39.   Is the leakage inductance low enough?
OPT7, ZLL = 0.0022 x 6.28 x 100,000 = 1,256 ohms at 100 kHz
Is ZLL less than PRL at 100 kHz?.....yes, PRL = 1,800 ohms.

40. If answer to step 38 is yes, leakage inductance is low enough.

41. Check that calculation of primary turns gives less than 0.8 Tesla magnetic field strength, B, 14Hz.

B at 14Hz  =  22.6 x 212 x 10,000      =  0.77 Tesla  = OK
                       51 x 51 x 1,708 x 14

42. Calculate the wanted minimum primary inductance, Lp, Henrys.

Wanted Lp will have reactance in ohms = nominal Primary RL at no higher than 20 Hz.
Minimum Lp =       PRL             
                             6.28 x F 

OPT3, Min Lp = 1,800 / ( 6.28 x 20 ) = 14.33H

42.  Calculate the effective permeability, µe.
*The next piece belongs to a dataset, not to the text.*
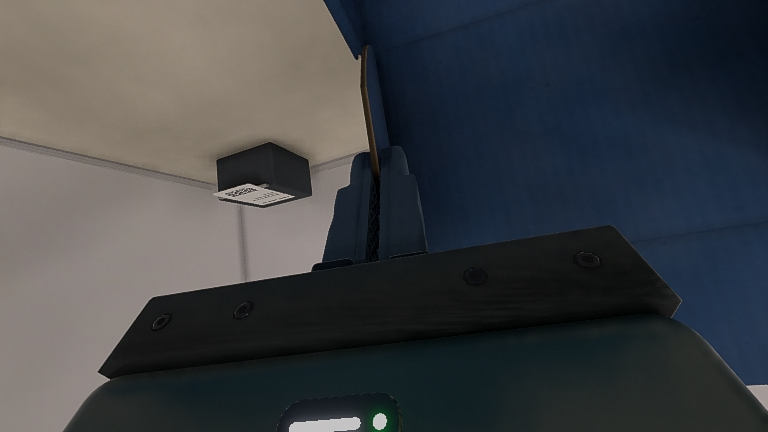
µe =  1,000,000,000 x Lp x mL
        1.26 x Np squared x S x T
Where  µe is effective permeability of core with an air gap, and is just a number, no units.
1,000,000,000 and 1.26 are constants for all equations to work,
Lp = primary inductance,
mL = magnetic path length of the iron,
S = stack height,
T = tongue width.
All dimensions in mm !!!

OPT7,  µe =    1,000,000,000 x 14.33 x 240    =  360.
                      1.26 x 1,708 x 1,708 x 51 x 51

43.  Calculate the air gap required.

Air gap = mL x ( µ - µe )
                   µ x µe u
Where gap is the air gap distance placed into the iron magnetic circuit,
mL = the iron magnetic path length,
µ = iron permeabilty maximum,
µe = effective permeability with air gap.
all dimensions in mm !!!

OPT7, Air gap =  280 x ( 17,000 - 360 ) / ( 17,000 x 360 ) = 0.76mm.
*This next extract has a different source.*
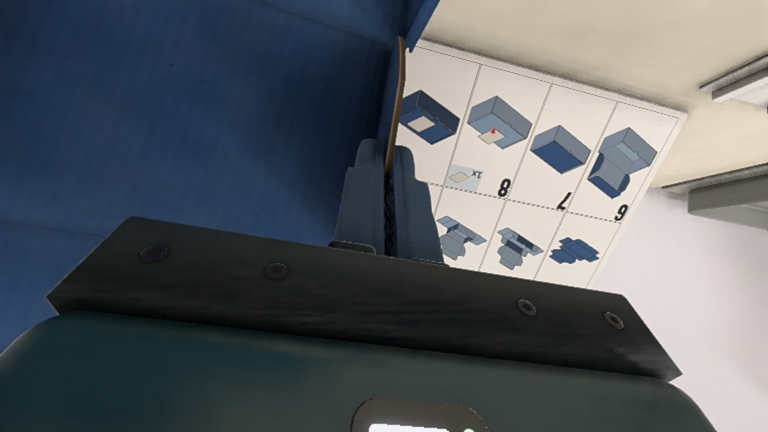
**Note.  The air gap is the total gap. In an E&I core which is air gapped, there  are TWO
gaps inserted in the magnetic path around each rectangle of two which form the core.
Therefore the dimension of the plastic material or paper used to make the gap will be
HALF that calculated above.

44.  Calculate the dc field strength created in the core by the dc flow, Tesla.

Bdc = 12.6 x µe x Np x I
              mL x 10,000
Where Bdc is in Tesla, 12.6 and 10,000 are constants for all equations to work,
µe = effective permeability,
Np = the primary turns,
I = dc current in AMPS,
mL is the iron magnetic path length.

OPT7,  Bdc = 12.6 x 360 x 1,708 x 0.19 / ( 280 x 10,000 )  = 0.525 Tesla.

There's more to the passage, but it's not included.